Lilac57 · 04/03/2022 11:26

I really hope that you're emboldened by the overall support you've had on here OP, and can ignore the critical posts. The vast majority of posters think YANBU, and most of those that have been critical probably aren't genuine anyway, so it's not worth worrying about them. Given you're definitely not being unreasonable, I do hope you can find a way of changing this situation with your DH. Because it really does need to change, you'll go mad living like this, if you haven't already after doing it for two years already. Parenting little kids, when they're tired and grumpy, after a full day of work when you're tired too, is hard. Don't let anyone tell you it isn't hard, , and you should just do X,y,z, because it is. Your DH is making it a lot harder for you than it needs to be, without making concessions himself, and that's not acceptable behaviour from someone who is supposed to love and care for you. Good luck OP, I really hope things change for you.

bumblingbovine49 · 04/03/2022 11:27

@Positivelyperfect

I have been ‘entertaining sprog’ but doing so while someone is booming away in the next room and said sprog is desperately trying to get to him is easier said than done!
Of course your husband is ' booming' in the next room. Perhaps he could do his job more quietly as he seems to be disturbing your toddler Hmm
MrsMcNally · 04/03/2022 11:28

And it’s your right to have lower standards for your kids time than some of us do @CatherinedeBourgh

At the end of a long day at nursery from 4:30-6pm shutting a child in their bedroom and not providing them with their tea is nothing short of cruel.

Either you’re being deliberately obtuse, not reading or digesting the facts provided, or you have a standard of parenting that very few of us wish to replicate.

ChoiceMummy · 04/03/2022 11:28

@Lilac57

Maybe the rest of us should all just agree to stop reading, and responding to, posts from *@Escargooooooo* (and a few others). Stop feeding the trolls.
Just because others manage to parent effectively and make reasonable suggestions doesn't me a they're trolls. And suggesting otherwise really further belittles the credibility of anything you then say.
TheKeatingFive · 04/03/2022 11:29

you have a standard of parenting that very few of us wish to replicate.

Exactly. It sounds brutal

ZeroFuchsGiven · 04/03/2022 11:31

Can your DH not start work and hour earlier and finish an hour earlier?

NoSquirrels · 04/03/2022 11:31

[quote Positivelyperfect]@shssandhr - the thing is it is not DH complaining. It’s me saying to DH ‘look, DS is a bit of a nightmare when you’re there - any chance you could think about going to the office a couple of days a week’ and he looks all sad and says ‘but can’t you go out with him?’

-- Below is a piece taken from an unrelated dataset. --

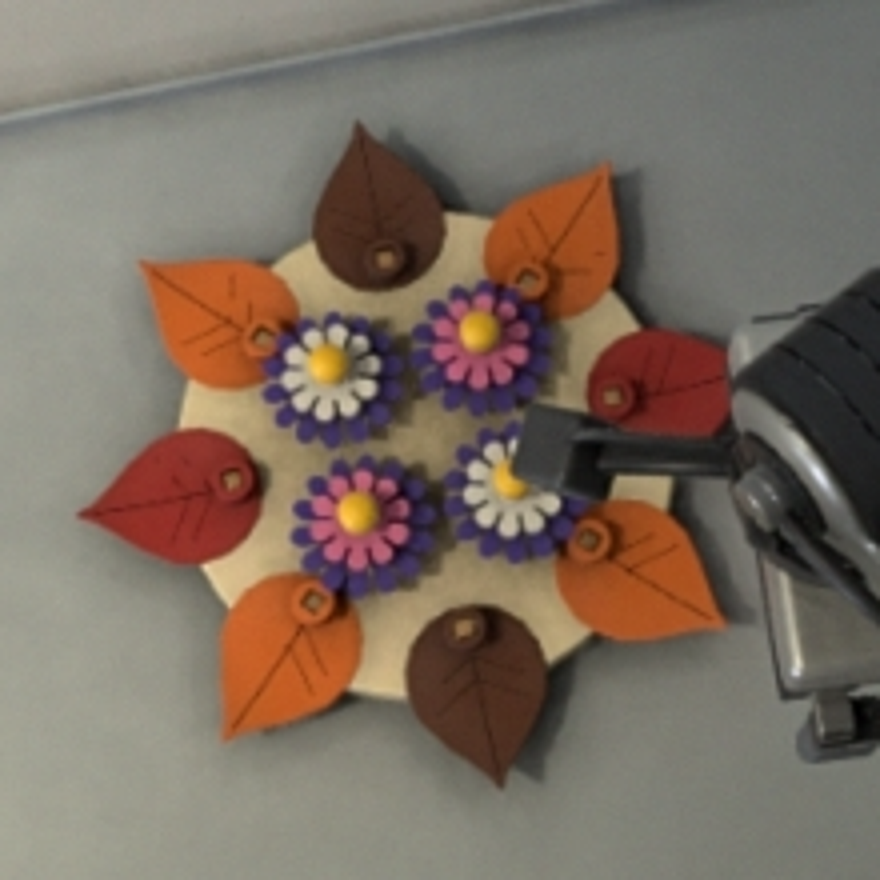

It isn’t DH who is adversely impacted, it’s me.[/quote]
So, are you saying that if you stopped trying to distract DS and let him bother your DH for 90 minutes he wouldn’t care?

TheKeatingFive · 04/03/2022 11:32

Anyone else concerned that parenting 'effectively' in some people's eyes seems to involve shutting small children in rooms, shushing them constantly, suppressing their natural reactions in seeing their parents.

What the fuck hole have we fallen down here?